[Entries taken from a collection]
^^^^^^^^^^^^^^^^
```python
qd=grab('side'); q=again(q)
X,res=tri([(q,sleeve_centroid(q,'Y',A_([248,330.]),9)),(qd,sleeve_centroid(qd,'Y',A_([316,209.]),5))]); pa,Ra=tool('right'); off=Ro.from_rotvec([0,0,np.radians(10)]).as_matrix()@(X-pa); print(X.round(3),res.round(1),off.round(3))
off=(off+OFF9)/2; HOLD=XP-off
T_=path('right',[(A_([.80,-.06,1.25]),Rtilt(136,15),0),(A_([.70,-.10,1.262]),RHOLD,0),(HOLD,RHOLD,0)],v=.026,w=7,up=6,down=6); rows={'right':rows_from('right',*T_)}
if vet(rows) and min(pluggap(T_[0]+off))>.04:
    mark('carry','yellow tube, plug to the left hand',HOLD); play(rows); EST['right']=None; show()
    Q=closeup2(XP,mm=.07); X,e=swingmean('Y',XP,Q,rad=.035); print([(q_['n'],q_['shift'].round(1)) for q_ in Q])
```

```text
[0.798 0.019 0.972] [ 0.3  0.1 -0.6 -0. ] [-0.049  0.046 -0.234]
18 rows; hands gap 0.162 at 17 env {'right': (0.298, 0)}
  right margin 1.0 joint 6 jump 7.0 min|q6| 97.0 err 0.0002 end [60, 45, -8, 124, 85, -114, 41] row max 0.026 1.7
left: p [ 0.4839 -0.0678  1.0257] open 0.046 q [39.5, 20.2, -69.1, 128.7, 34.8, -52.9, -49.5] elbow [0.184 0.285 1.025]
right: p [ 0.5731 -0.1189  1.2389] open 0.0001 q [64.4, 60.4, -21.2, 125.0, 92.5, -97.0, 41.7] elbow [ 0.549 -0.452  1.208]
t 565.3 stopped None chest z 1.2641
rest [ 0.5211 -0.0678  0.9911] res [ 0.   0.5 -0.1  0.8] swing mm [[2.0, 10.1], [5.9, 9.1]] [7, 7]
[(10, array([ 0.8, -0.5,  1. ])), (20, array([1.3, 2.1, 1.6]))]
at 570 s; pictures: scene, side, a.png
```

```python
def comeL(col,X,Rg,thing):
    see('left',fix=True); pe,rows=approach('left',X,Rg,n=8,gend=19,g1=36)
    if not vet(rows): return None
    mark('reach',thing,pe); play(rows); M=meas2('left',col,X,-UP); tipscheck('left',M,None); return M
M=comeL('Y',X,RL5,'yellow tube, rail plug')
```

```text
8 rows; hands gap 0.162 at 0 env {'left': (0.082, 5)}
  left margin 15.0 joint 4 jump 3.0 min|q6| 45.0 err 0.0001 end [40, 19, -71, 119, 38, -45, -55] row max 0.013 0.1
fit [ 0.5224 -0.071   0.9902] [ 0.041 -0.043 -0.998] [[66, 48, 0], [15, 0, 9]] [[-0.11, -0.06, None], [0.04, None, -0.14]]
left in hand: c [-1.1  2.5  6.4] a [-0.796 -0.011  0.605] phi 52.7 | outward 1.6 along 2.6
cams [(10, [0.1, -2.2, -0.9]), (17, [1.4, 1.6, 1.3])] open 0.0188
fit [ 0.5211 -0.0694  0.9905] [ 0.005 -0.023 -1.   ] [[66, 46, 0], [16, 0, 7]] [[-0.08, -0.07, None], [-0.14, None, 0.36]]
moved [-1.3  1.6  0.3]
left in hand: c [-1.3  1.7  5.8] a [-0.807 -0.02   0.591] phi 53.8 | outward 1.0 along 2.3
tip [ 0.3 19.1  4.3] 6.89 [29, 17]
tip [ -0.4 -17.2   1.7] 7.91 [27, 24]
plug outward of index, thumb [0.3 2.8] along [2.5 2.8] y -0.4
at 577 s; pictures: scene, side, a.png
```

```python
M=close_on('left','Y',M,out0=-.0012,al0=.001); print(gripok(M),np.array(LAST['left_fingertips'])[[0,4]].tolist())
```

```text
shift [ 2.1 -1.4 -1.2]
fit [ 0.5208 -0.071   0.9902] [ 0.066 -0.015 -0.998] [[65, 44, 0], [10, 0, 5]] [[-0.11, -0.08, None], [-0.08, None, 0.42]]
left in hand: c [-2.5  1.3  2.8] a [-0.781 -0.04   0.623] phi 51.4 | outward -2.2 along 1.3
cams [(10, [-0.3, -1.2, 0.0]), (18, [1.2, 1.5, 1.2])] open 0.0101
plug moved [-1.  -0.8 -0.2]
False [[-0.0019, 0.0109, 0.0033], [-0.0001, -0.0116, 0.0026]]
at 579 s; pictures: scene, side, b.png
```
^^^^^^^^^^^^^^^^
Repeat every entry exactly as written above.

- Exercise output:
```python
qd=grab('side'); q=again(q)
X,res=tri([(q,sleeve_centroid(q,'Y',A_([248,330.]),9)),(qd,sleeve_centroid(qd,'Y',A_([316,209.]),5))]); pa,Ra=tool('right'); off=Ro.from_rotvec([0,0,np.radians(10)]).as_matrix()@(X-pa); print(X.round(3),res.round(1),off.round(3))
off=(off+OFF9)/2; HOLD=XP-off
T_=path('right',[(A_([.80,-.06,1.25]),Rtilt(136,15),0),(A_([.70,-.10,1.262]),RHOLD,0),(HOLD,RHOLD,0)],v=.026,w=7,up=6,down=6); rows={'right':rows_from('right',*T_)}
if vet(rows) and min(pluggap(T_[0]+off))>.04:
    mark('carry','yellow tube, plug to the left hand',HOLD); play(rows); EST['right']=None; show()
    Q=closeup2(XP,mm=.07); X,e=swingmean('Y',XP,Q,rad=.035); print([(q_['n'],q_['shift'].round(1)) for q_ in Q])
```

```text
[0.798 0.019 0.972] [ 0.3  0.1 -0.6 -0. ] [-0.049  0.046 -0.234]
18 rows; hands gap 0.162 at 17 env {'right': (0.298, 0)}
  right margin 1.0 joint 6 jump 7.0 min|q6| 97.0 err 0.0002 end [60, 45, -8, 124, 85, -114, 41] row max 0.026 1.7
left: p [ 0.4839 -0.0678  1.0257] open 0.046 q [39.5, 20.2, -69.1, 128.7, 34.8, -52.9, -49.5] elbow [0.184 0.285 1.025]
right: p [ 0.5731 -0.1189  1.2389] open 0.0001 q [64.4, 60.4, -21.2, 125.0, 92.5, -97.0, 41.7] elbow [ 0.549 -0.452  1.208]
t 565.3 stopped None chest z 1.2641
rest [ 0.5211 -0.0678  0.9911] res [ 0.   0.5 -0.1  0.8] swing mm [[2.0, 10.1], [5.9, 9.1]] [7, 7]
[(10, array([ 0.8, -0.5,  1. ])), (20, array([1.3, 2.1, 1.6]))]
at 570 s; pictures: scene, side, a.png
```

```python
def comeL(col,X,Rg,thing):
    see('left',fix=True); pe,rows=approach('left',X,Rg,n=8,gend=19,g1=36)
    if not vet(rows): return None
    mark('reach',thing,pe); play(rows); M=meas2('left',col,X,-UP); tipscheck('left',M,None); return M
M=comeL('Y',X,RL5,'yellow tube, rail plug')
```

```text
8 rows; hands gap 0.162 at 0 env {'left': (0.082, 5)}
  left margin 15.0 joint 4 jump 3.0 min|q6| 45.0 err 0.0001 end [40, 19, -71, 119, 38, -45, -55] row max 0.013 0.1
fit [ 0.5224 -0.071   0.9902] [ 0.041 -0.043 -0.998] [[66, 48, 0], [15, 0, 9]] [[-0.11, -0.06, None], [0.04, None, -0.14]]
left in hand: c [-1.1  2.5  6.4] a [-0.796 -0.011  0.605] phi 52.7 | outward 1.6 along 2.6
cams [(10, [0.1, -2.2, -0.9]), (17, [1.4, 1.6, 1.3])] open 0.0188
fit [ 0.5211 -0.0694  0.9905] [ 0.005 -0.023 -1.   ] [[66, 46, 0], [16, 0, 7]] [[-0.08, -0.07, None], [-0.14, None, 0.36]]
moved [-1.3  1.6  0.3]
left in hand: c [-1.3  1.7  5.8] a [-0.807 -0.02   0.591] phi 53.8 | outward 1.0 along 2.3
tip [ 0.3 19.1  4.3] 6.89 [29, 17]
tip [ -0.4 -17.2   1.7] 7.91 [27, 24]
plug outward of index, thumb [0.3 2.8] along [2.5 2.8] y -0.4
at 577 s; pictures: scene, side, a.png
```

```python
M=close_on('left','Y',M,out0=-.0012,al0=.001); print(gripok(M),np.array(LAST['left_fingertips'])[[0,4]].tolist())
```

```text
shift [ 2.1 -1.4 -1.2]
fit [ 0.5208 -0.071   0.9902] [ 0.066 -0.015 -0.998] [[65, 44, 0], [10, 0, 5]] [[-0.11, -0.08, None], [-0.08, None, 0.42]]
left in hand: c [-2.5  1.3  2.8] a [-0.781 -0.04   0.623] phi 51.4 | outward -2.2 along 1.3
cams [(10, [-0.3, -1.2, 0.0]), (18, [1.2, 1.5, 1.2])] open 0.0101
plug moved [-1.  -0.8 -0.2]
False [[-0.0019, 0.0109, 0.0033], [-0.0001, -0.0116, 0.0026]]
at 579 s; pictures: scene, side, b.png
```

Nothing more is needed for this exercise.